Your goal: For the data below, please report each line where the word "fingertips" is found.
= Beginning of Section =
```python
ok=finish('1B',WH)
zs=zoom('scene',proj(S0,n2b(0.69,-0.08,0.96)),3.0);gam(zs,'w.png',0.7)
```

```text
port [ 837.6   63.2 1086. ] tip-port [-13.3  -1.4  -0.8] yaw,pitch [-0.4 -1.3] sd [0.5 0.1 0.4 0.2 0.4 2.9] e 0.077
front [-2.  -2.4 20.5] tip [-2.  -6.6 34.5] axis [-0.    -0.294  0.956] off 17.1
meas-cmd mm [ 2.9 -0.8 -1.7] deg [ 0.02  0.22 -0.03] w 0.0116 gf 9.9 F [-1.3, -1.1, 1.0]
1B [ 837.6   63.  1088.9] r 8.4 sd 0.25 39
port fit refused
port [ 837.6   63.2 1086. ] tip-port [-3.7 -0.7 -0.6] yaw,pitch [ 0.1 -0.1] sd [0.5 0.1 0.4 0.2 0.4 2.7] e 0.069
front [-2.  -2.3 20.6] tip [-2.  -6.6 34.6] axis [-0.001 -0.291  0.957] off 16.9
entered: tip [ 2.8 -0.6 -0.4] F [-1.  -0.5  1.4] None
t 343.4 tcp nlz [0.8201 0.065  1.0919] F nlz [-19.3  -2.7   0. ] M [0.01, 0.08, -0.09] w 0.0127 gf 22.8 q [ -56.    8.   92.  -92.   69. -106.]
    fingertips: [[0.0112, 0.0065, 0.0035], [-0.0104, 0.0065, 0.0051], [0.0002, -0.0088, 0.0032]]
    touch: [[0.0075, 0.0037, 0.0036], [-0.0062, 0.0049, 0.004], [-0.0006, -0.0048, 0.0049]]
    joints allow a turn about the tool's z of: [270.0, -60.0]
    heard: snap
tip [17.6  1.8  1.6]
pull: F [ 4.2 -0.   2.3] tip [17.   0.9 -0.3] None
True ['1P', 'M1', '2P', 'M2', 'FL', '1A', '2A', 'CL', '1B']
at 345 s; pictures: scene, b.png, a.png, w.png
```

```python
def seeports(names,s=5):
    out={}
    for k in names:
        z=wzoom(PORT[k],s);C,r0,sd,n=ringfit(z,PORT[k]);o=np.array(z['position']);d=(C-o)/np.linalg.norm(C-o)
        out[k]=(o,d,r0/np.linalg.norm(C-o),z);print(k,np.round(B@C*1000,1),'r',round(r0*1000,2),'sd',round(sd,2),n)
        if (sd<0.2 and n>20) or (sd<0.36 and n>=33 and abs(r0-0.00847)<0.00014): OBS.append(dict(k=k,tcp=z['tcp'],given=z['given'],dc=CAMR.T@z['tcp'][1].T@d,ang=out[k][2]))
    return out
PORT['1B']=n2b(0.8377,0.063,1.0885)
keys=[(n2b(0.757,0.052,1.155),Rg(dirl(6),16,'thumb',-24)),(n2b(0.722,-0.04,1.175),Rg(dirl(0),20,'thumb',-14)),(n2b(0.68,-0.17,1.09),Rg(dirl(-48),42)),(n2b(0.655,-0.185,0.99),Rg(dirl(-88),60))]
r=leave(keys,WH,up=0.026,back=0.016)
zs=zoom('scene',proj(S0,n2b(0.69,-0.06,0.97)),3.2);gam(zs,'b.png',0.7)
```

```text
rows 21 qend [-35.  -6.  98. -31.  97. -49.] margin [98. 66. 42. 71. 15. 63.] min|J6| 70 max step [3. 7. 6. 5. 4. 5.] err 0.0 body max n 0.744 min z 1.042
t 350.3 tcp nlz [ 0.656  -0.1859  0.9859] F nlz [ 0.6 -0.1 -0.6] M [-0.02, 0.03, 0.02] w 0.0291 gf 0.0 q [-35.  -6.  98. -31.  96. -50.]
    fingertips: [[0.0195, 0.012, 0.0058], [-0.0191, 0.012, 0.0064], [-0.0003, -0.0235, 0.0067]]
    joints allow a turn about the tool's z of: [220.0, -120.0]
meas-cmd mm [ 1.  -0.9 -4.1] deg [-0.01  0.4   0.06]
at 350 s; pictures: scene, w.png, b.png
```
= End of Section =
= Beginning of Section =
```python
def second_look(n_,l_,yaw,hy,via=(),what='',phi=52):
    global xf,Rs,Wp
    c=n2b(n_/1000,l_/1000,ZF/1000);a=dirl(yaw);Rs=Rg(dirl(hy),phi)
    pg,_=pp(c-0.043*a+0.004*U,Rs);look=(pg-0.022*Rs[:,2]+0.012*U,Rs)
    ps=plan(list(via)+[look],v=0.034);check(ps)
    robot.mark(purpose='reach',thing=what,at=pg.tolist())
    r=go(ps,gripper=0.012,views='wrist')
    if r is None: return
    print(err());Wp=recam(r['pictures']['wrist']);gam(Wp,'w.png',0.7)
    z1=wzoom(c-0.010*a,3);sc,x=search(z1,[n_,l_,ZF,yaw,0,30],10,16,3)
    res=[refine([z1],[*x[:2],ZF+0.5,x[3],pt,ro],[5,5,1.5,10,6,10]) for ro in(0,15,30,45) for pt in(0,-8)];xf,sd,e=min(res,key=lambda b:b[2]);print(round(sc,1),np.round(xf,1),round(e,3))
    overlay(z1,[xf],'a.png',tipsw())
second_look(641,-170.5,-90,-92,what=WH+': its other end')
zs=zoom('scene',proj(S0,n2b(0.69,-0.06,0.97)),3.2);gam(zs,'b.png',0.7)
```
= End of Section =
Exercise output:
    fingertips: [[0.0112, 0.0065, 0.0035], [-0.0104, 0.0065, 0.0051], [0.0002, -0.0088, 0.0032]]
    fingertips: [[0.0195, 0.012, 0.0058], [-0.0191, 0.012, 0.0064], [-0.0003, -0.0235, 0.0067]]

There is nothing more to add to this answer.